Why am I so sick? “Why me” is always a tempting question, but after the first five years of Chronic Fatigue I stopped asking – focusing on the ‘unfairness’ of having Chronic Fatigue was stopping me from accepting the illness and working on managing myself effectively. But the sudden onset of such bad symptoms at the start of this year really provokes the question “Why Now”? Why, after being able to work three and a half days a week, doing moderate exercise, and socialising during the week did my energy levels reduce to the point where I could not walk more than 20 metres?
The glandular fever was back; Just before Christmas I spent a lovely evening chatting to a friend who had glandular fever. Could I have been exposed and somehow the glandular fever in me could be ‘reactivated’ and the immune system thrown into chaos?
The stress got to me; Part of my job at the school in 2012 was to organise the school concert in September.

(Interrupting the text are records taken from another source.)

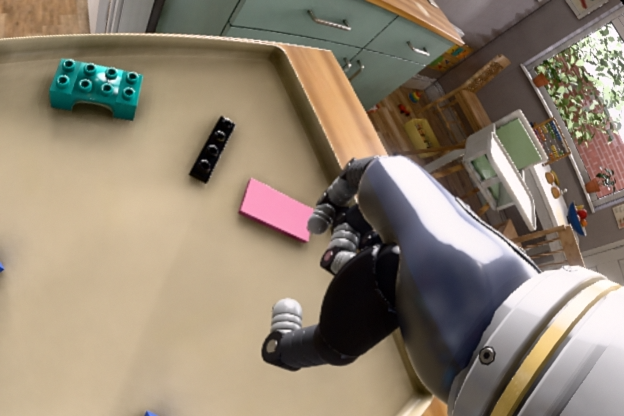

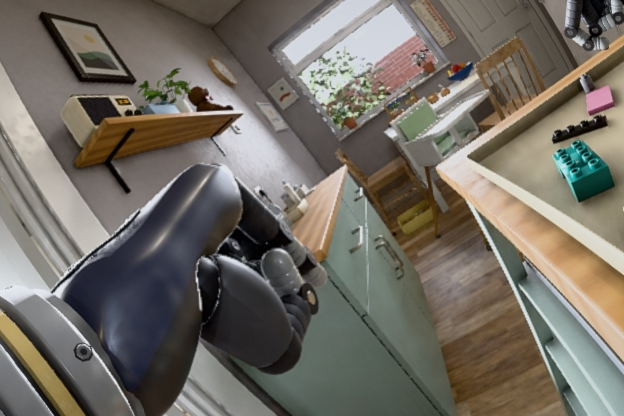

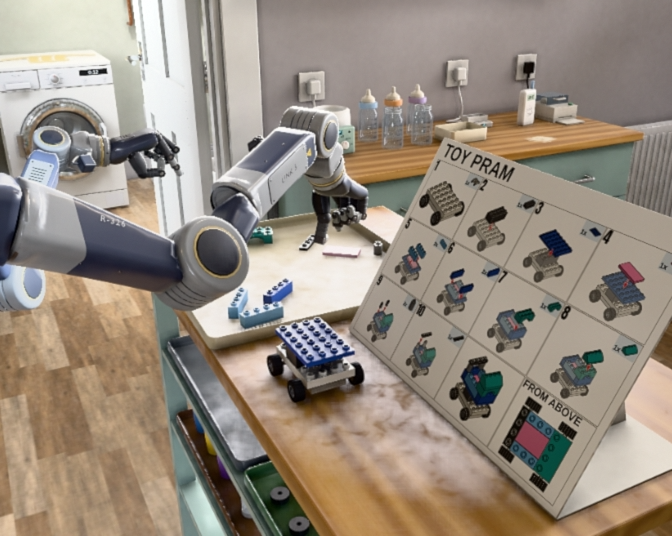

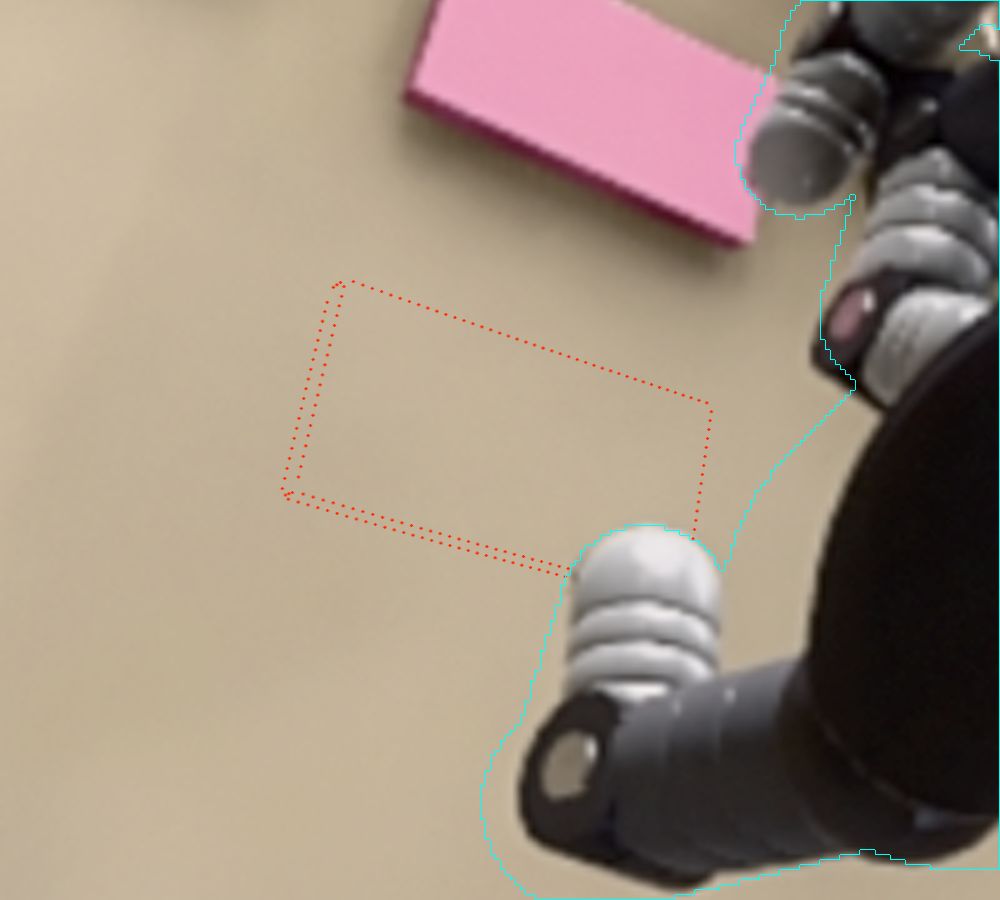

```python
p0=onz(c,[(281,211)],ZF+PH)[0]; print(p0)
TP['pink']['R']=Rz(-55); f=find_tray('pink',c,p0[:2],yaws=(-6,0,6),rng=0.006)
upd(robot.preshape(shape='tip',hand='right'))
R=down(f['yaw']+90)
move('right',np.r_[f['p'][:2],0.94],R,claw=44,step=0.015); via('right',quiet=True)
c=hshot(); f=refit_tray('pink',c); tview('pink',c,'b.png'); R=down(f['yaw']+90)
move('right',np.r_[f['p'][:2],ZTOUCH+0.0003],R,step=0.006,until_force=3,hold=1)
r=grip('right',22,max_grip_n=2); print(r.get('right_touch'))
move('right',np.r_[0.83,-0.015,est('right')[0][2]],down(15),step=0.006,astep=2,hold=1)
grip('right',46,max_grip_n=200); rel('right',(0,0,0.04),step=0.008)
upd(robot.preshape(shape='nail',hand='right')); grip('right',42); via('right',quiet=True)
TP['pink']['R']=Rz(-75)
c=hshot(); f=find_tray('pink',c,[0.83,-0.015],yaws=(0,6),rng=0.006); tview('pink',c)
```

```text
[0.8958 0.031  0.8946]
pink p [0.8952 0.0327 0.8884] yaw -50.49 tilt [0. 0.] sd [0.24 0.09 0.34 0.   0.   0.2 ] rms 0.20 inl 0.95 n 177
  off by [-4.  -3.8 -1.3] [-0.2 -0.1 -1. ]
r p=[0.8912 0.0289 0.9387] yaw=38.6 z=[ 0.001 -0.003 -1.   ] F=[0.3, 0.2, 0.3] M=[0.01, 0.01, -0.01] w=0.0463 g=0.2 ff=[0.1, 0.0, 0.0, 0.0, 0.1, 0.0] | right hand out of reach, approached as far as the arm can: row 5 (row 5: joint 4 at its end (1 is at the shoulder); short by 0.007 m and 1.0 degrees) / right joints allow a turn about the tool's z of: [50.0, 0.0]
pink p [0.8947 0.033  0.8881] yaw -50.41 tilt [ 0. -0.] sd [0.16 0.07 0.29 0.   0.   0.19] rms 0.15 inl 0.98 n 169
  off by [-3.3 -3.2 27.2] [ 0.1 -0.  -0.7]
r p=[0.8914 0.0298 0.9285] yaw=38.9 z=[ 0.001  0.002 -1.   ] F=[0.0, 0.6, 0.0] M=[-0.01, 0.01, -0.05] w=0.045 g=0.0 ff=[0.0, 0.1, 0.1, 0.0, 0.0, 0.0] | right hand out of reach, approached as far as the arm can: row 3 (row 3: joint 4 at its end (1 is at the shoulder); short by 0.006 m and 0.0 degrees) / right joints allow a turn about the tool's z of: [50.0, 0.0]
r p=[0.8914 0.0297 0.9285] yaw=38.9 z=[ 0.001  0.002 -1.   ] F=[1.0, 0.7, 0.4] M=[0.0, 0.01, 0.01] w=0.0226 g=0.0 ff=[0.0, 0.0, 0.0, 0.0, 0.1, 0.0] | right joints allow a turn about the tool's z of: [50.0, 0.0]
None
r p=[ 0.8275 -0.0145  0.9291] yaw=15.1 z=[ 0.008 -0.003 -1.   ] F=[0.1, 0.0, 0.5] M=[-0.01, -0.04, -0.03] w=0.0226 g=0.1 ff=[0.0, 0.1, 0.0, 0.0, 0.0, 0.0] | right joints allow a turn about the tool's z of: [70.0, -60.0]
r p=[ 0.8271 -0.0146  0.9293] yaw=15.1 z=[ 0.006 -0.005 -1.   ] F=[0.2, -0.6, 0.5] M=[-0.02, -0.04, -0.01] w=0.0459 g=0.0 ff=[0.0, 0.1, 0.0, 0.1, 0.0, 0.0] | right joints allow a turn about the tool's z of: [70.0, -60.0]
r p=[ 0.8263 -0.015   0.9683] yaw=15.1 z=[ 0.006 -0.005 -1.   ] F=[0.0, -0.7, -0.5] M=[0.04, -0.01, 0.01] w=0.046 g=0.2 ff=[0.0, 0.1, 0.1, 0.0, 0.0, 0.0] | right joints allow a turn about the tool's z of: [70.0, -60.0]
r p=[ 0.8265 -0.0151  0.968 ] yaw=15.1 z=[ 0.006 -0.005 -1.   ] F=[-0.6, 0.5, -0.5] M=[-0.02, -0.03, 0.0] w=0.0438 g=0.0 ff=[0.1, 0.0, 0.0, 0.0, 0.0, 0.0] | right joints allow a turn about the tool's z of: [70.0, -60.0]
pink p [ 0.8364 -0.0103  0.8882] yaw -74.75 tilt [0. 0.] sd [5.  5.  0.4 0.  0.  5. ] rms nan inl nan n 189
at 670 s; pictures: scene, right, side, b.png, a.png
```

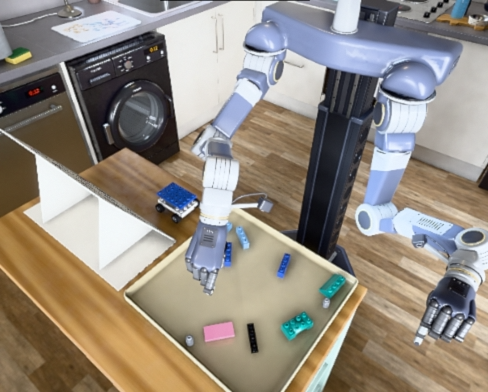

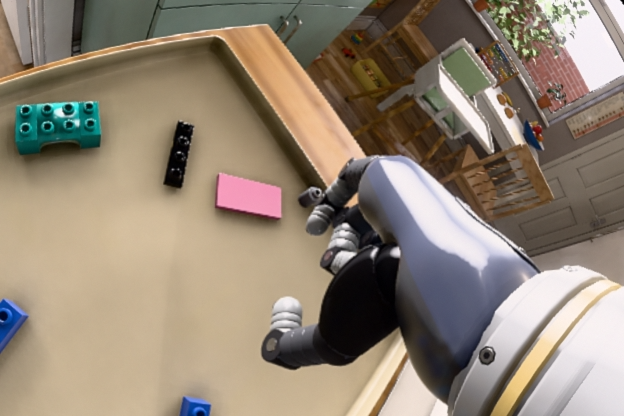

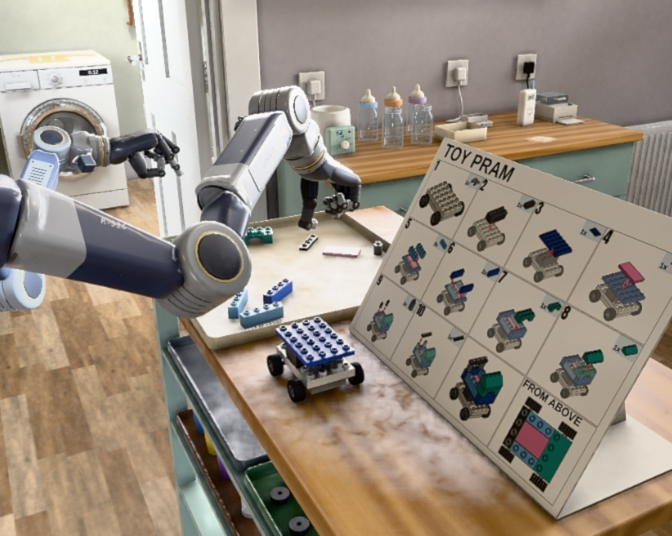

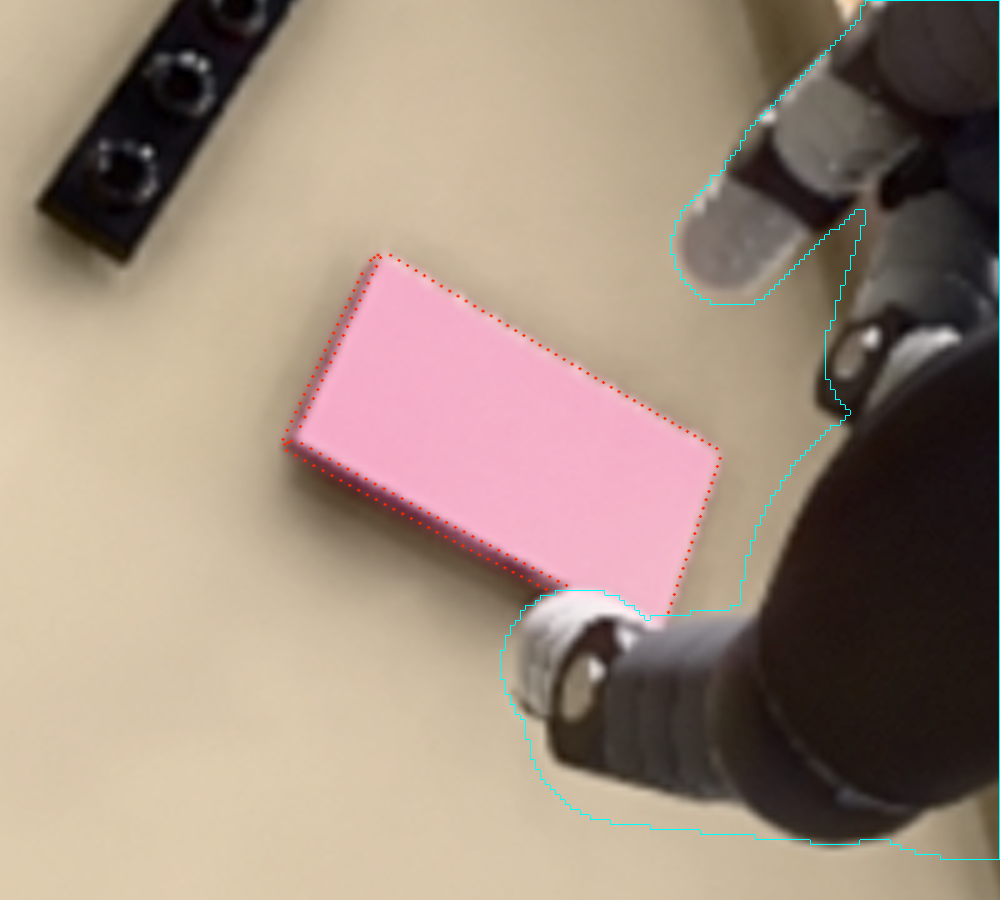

This was an enormous job for which the preparation started in January – I was doing much of the work from home and spending long nights at school to get everything organised. By August I was beyond stressed and upset; I had a complete breakdown in the vice-principal’s office (so embarrassing) and was suffering from anxiety. After the concert I flew to Queensland for a week of drinking and dancing to get away from it all, and then came back to do the Christmas concert. By the time the school year had finished I was ready to collapse.
I had unhealthy eating habits; I was a single person living in St. Kilda with a stressful job and a disinclination for cooking for one. I often ate rubbish for lunch or skipped it altogether. Dinner was mostly a frozen lean cuisine or scrambled eggs. I wasn’t drinking enough water as I often don’t notice thirst. I had a huge chocolate habit that I just couldn’t kick and drank socially. I was not particularly healthy, but not extremely unhealthy either.
I had no job security; From about the start of November my job as a classroom music teacher was very uncertain. When in mid December I finally knew that I would have a job to come back to in 2013, I was told that I my beautiful and extremely well-resourced music room would be converted into a classroom and I would be teaching music in the gym-hall. In the last week of school I was told that the music program would be run differently; longer lesson times, but I would teach half the school for terms one and two, then the other half for terms three and four. This effectively ruined the music program I had been building up for the last two years. I am very passionate about my work. Reducing the music program in this way meant that I would not be able to teach the students effectively. This upset me deeply and I was extremely stressed, anxious and angry from about November through until February.
I am allergic to Guy; I laugh about this but the fact is that I met Guy in late November and I first noticed symptoms of unusual tiredness and post-exertional malaise in late December. As I spent more time with Guy I became steadily worse and hit my lowest point shortly after moving in with him. Coincidence or cause?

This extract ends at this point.